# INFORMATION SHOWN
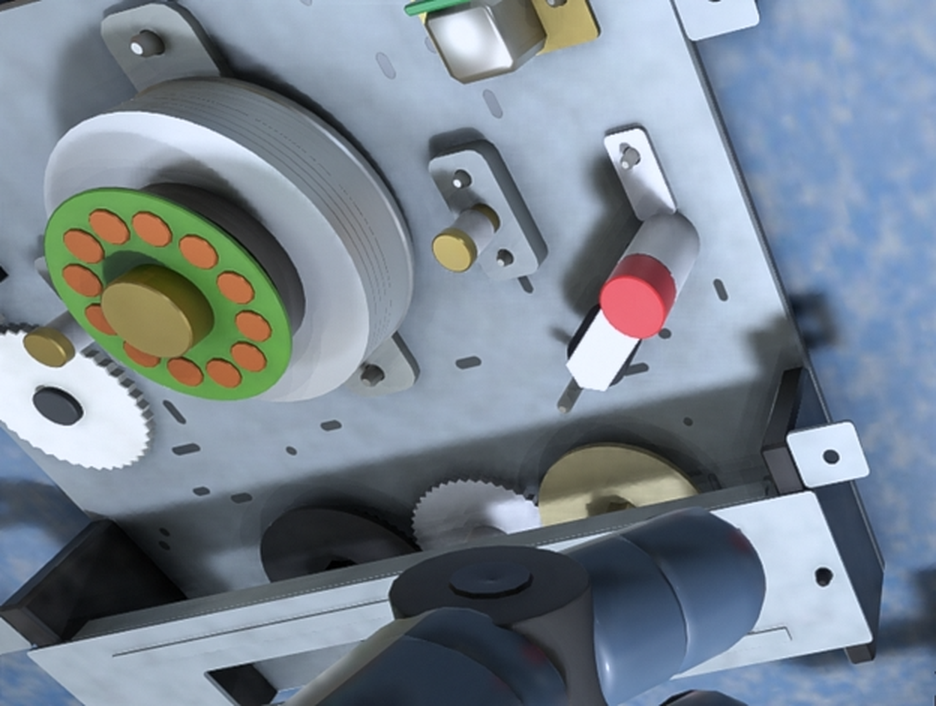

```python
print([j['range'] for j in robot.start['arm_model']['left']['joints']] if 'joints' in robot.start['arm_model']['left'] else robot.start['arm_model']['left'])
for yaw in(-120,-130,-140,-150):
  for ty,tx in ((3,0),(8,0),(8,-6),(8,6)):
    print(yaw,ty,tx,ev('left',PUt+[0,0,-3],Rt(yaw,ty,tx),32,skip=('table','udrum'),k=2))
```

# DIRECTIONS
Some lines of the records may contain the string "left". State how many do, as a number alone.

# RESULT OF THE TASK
2